Two facts have become apparent about the relationship between Elon Musk and the Biden administration.
First, NASA and the military love how SpaceX has lowered the cost and raised the reliability of launching things into space. NASA is depending on SpaceX’s Starship Human Landing System to land astronauts on the moon for the first time since 1972.
Second, by all accounts, the Biden administration appears to have it in for the richest man in the world. Musk doesn’t think much of the current president and has publicly said that he would vote against him. The feud has the potential to derail the Artemis return to the moon program.

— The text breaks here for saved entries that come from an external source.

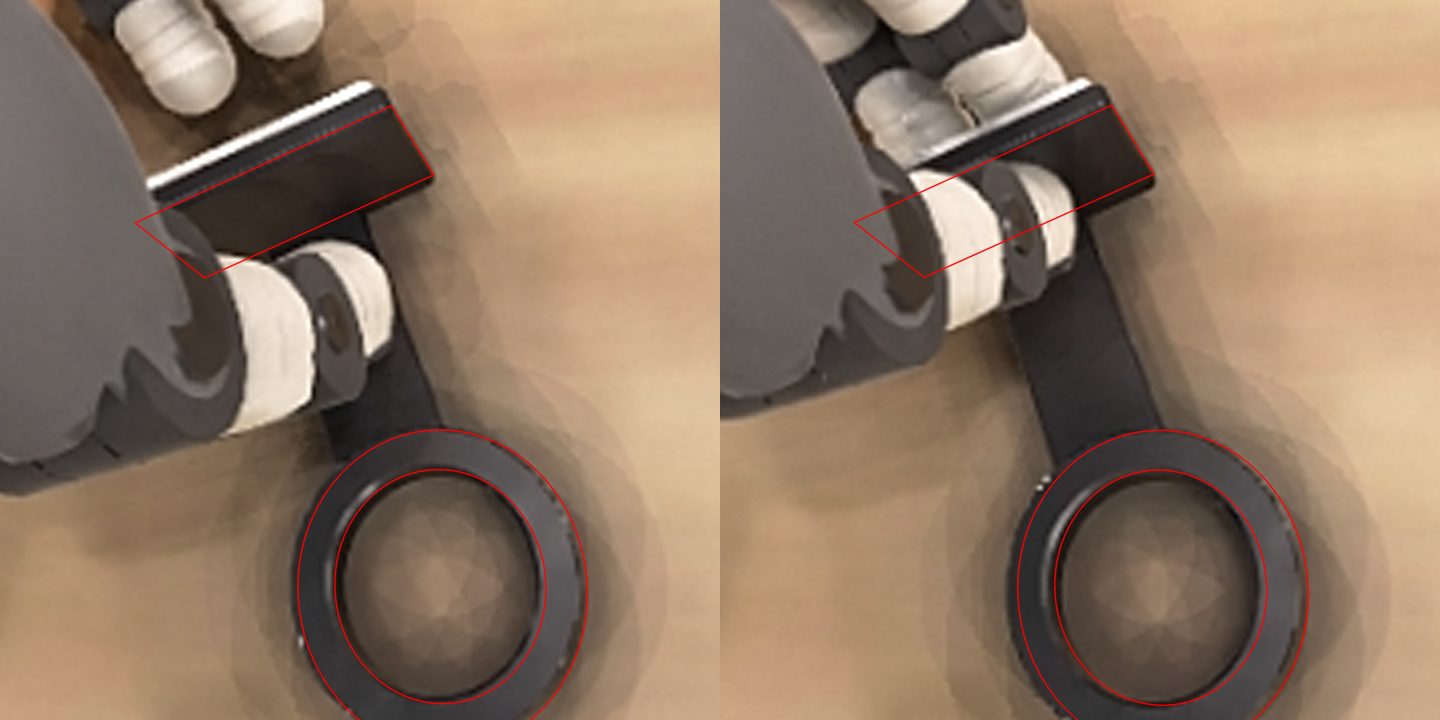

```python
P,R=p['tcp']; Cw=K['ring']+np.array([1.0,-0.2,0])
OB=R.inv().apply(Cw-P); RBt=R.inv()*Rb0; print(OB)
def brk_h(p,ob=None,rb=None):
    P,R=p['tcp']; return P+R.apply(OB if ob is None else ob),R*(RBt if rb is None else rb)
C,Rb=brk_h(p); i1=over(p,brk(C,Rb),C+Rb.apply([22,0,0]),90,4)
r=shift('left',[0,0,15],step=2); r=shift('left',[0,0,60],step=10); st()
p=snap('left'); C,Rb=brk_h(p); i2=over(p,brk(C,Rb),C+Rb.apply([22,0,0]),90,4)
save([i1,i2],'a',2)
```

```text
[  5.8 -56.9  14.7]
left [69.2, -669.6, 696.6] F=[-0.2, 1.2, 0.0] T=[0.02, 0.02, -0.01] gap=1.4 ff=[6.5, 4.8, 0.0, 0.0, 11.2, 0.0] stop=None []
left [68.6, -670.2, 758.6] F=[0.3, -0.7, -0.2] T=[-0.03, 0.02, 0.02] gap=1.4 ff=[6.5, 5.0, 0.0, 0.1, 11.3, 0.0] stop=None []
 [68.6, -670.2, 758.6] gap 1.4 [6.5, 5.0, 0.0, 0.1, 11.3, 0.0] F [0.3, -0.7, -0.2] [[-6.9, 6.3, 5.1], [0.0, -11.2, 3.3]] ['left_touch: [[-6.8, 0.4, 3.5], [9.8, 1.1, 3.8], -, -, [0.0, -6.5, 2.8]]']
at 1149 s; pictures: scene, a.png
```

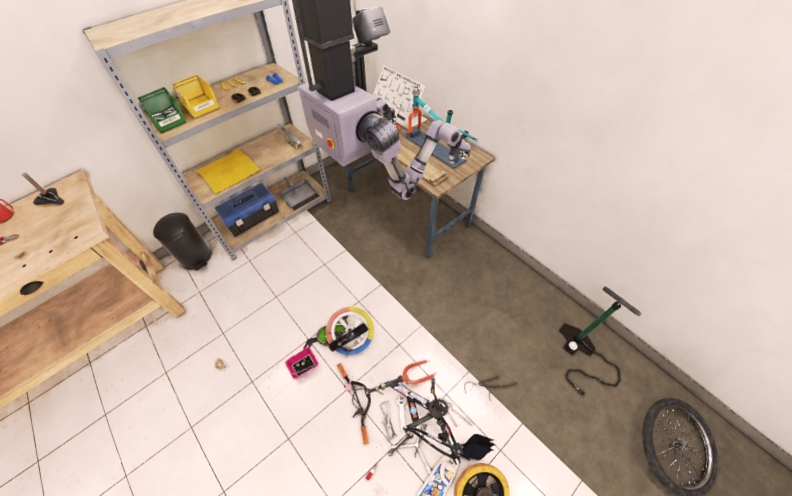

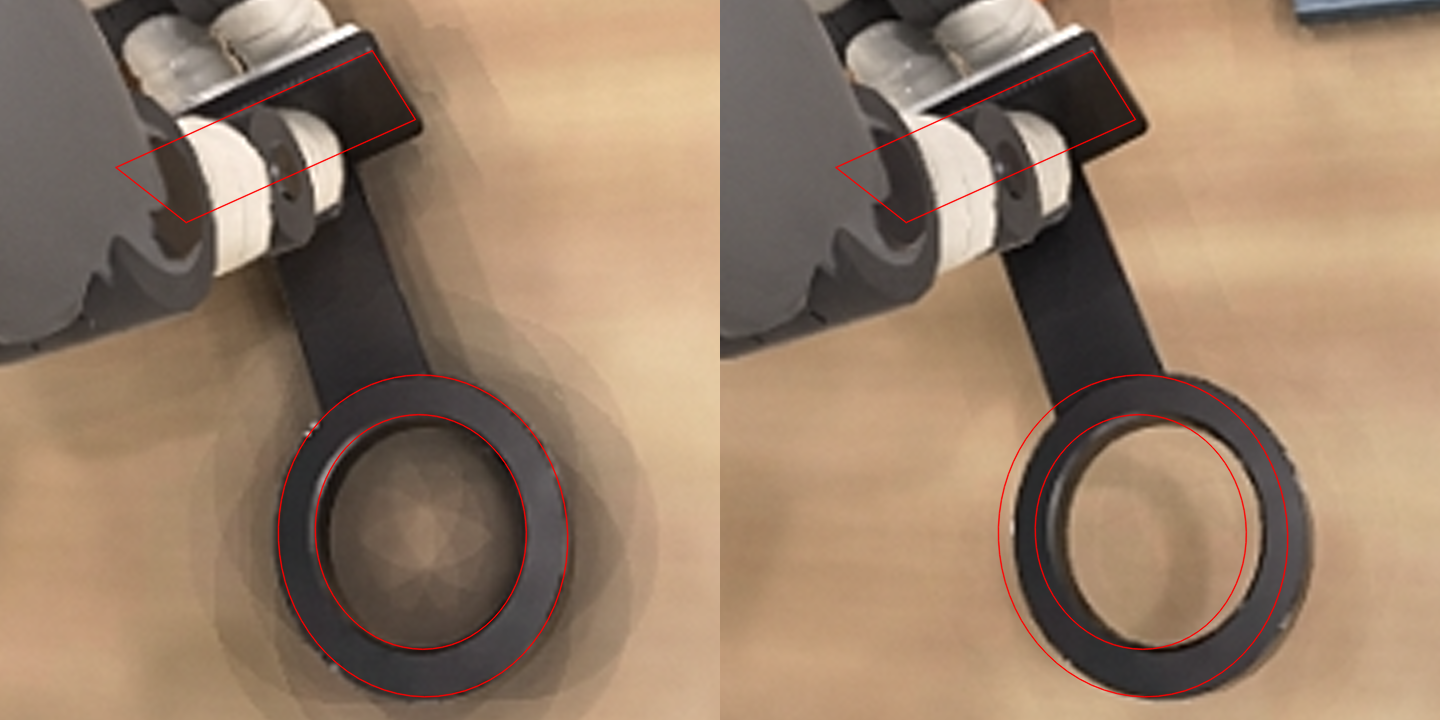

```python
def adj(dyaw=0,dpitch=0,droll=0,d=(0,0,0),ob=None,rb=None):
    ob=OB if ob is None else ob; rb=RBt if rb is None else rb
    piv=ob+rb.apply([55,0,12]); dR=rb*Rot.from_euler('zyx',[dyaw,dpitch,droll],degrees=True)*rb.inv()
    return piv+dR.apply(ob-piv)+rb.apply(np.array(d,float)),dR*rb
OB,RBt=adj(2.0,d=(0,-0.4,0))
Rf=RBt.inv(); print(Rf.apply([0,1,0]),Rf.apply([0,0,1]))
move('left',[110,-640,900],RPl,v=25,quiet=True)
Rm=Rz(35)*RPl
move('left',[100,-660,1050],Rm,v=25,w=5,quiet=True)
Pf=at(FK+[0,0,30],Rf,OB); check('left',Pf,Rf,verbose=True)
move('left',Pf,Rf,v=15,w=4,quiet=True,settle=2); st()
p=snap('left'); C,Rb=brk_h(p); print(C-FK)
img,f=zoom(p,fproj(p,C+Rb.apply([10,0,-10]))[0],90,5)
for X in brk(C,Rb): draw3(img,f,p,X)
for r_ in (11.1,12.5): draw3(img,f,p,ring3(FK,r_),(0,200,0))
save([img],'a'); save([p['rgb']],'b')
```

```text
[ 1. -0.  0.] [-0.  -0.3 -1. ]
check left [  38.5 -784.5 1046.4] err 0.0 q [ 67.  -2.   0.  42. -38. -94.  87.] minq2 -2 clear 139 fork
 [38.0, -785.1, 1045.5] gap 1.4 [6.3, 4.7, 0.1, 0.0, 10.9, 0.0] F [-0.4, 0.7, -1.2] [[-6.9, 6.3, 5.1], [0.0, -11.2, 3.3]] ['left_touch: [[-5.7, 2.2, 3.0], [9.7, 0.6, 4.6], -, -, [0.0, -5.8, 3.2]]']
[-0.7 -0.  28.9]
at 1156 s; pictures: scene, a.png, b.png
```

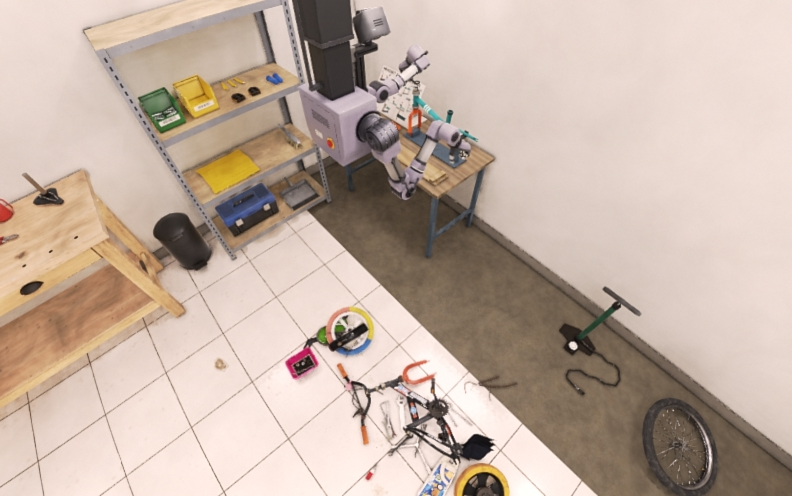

The latest shot fired concerns the Federal Communications Commission reversing an order providing a subsidy for Starlink to provide broadband internet to rural areas that do not have access to fiber optic cable. The subsidy was awarded in 2020 and provisionally yanked in 2022. The order was confirmed recently under suspicious circumstances.
Essentially, the FCC has a requirement of “100 megabits per second download speeds and 20 Mbps upload speeds.” Starlink has not yet met that requirement but expects to in the future when larger satellites can be deployed by the SpaceX Starship. However, the FCC has rescinded the subsidy from Starlink anyway. The FCC has not reported to have done so for any of the other competitors for the subsidy.

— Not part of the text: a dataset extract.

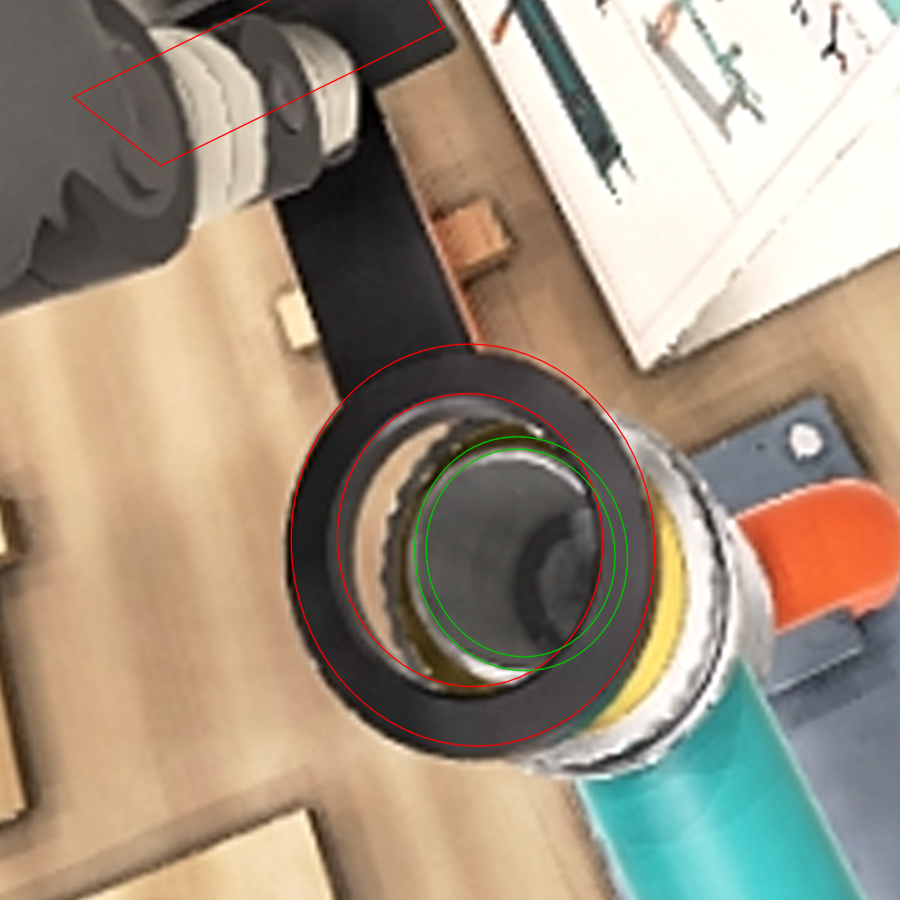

Brendon Carr, an FCC commissioner who dissented from the decision, is pretty sure that the rescinding of the subsidy is part of a political campaign of regulatory harassment against Musk by the Biden administration. He posted on X, in part, “It is a decision that cannot be explained by an objective application of law, facts, or policy.” He went on to accuse the FCC of making up an entirely new standard that applies only to SpaceX.
The losers, besides Musk, are rural Americans who will continue to be denied broadband internet access.

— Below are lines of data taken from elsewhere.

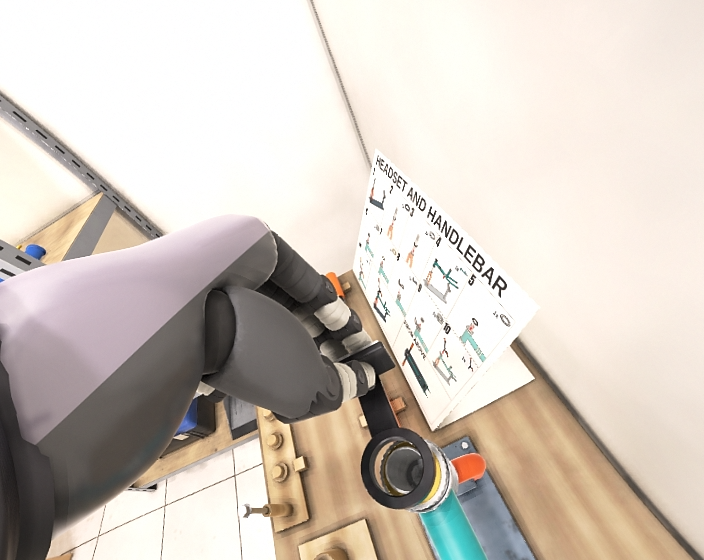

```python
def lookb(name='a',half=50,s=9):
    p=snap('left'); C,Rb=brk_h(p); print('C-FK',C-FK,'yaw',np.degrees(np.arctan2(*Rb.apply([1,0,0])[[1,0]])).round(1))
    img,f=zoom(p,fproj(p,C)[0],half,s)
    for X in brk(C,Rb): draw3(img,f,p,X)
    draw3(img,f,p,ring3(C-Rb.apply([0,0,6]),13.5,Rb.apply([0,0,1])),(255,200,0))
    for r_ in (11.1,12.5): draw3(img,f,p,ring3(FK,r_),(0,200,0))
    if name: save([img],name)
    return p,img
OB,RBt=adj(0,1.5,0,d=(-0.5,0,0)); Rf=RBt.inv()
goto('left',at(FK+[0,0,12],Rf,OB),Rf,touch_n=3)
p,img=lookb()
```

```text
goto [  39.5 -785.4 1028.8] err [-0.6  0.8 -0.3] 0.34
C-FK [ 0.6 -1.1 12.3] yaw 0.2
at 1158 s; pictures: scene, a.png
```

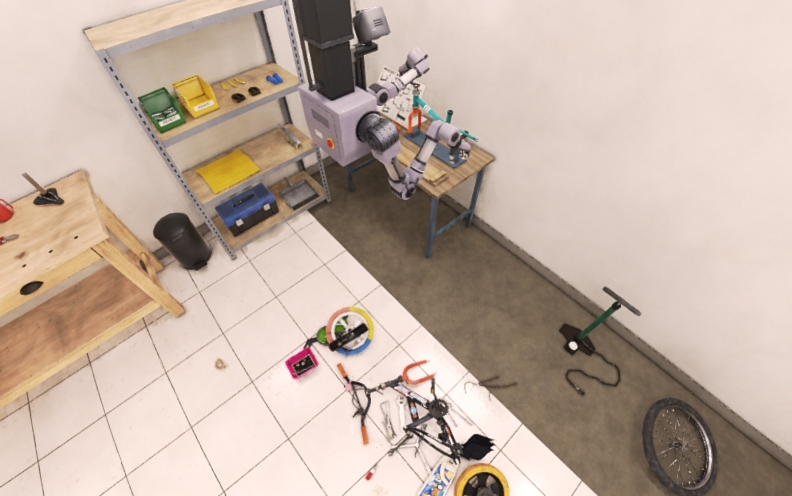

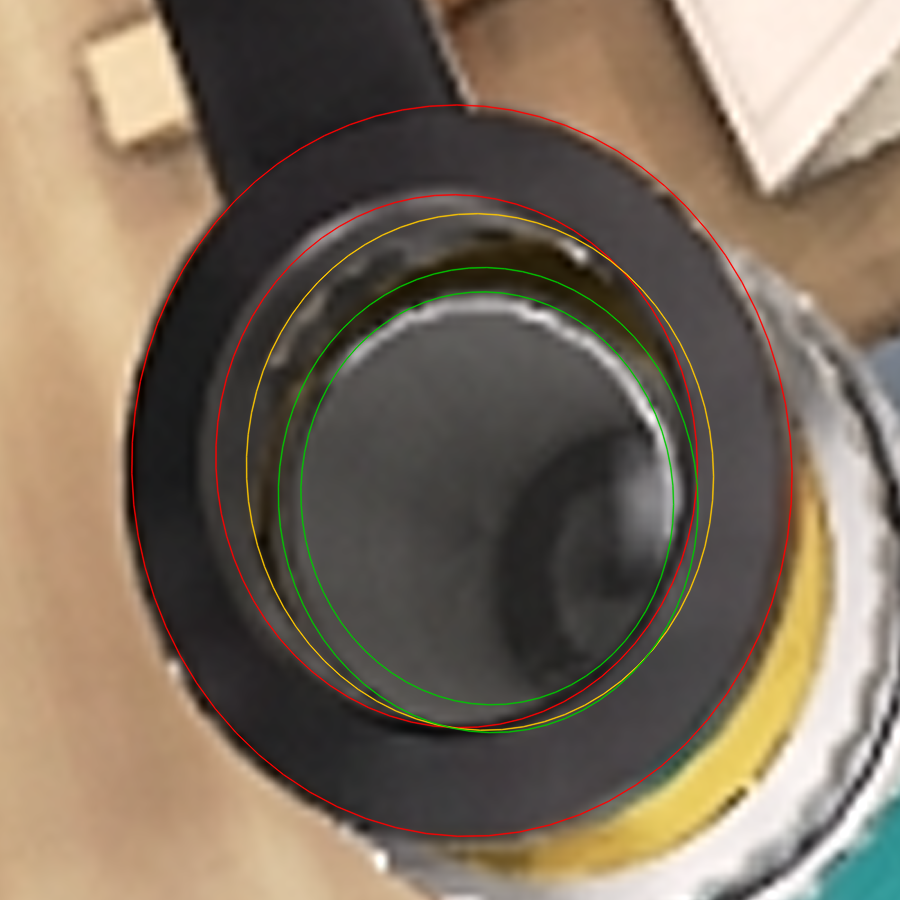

Another front in the regulatory harassment of Musk took place in August when the Justice Department sued SpaceX for refusing to hire refugees and asylum seekers. SpaceX countersued, claiming that the DOJ action was unconstitutional as well as denying the allegations of hiring discrimination. Recently, U.S. District Judge Rolando Olvera ruled in favor of SpaceX.
However, most concerning where America’s quest to return astronauts to the moon is concerned, is the regulatory morass that occurred between SpaceX’s first attempt to launch Starship in April and the second attempt in November, the Federal Aviation Administration and the Fish and Wildlife Service subjected the rocket company to months of environmental evaluation before authorizing the second attempt.
According to Space News, the two regulatory agencies sparked the wrath of Sen. Ted Cruz, (R-Texas), the ranking member of the Senate Commerce Committee. Cruz stated, “I’m not advocating for a wholesale repeal of our environmental laws or NEPA. I’m just arguing for them not to be applied in a dumbass way that slows down commercial space.” He suggested that the delays jeopardized America’s standing in its space competition with Russia and China.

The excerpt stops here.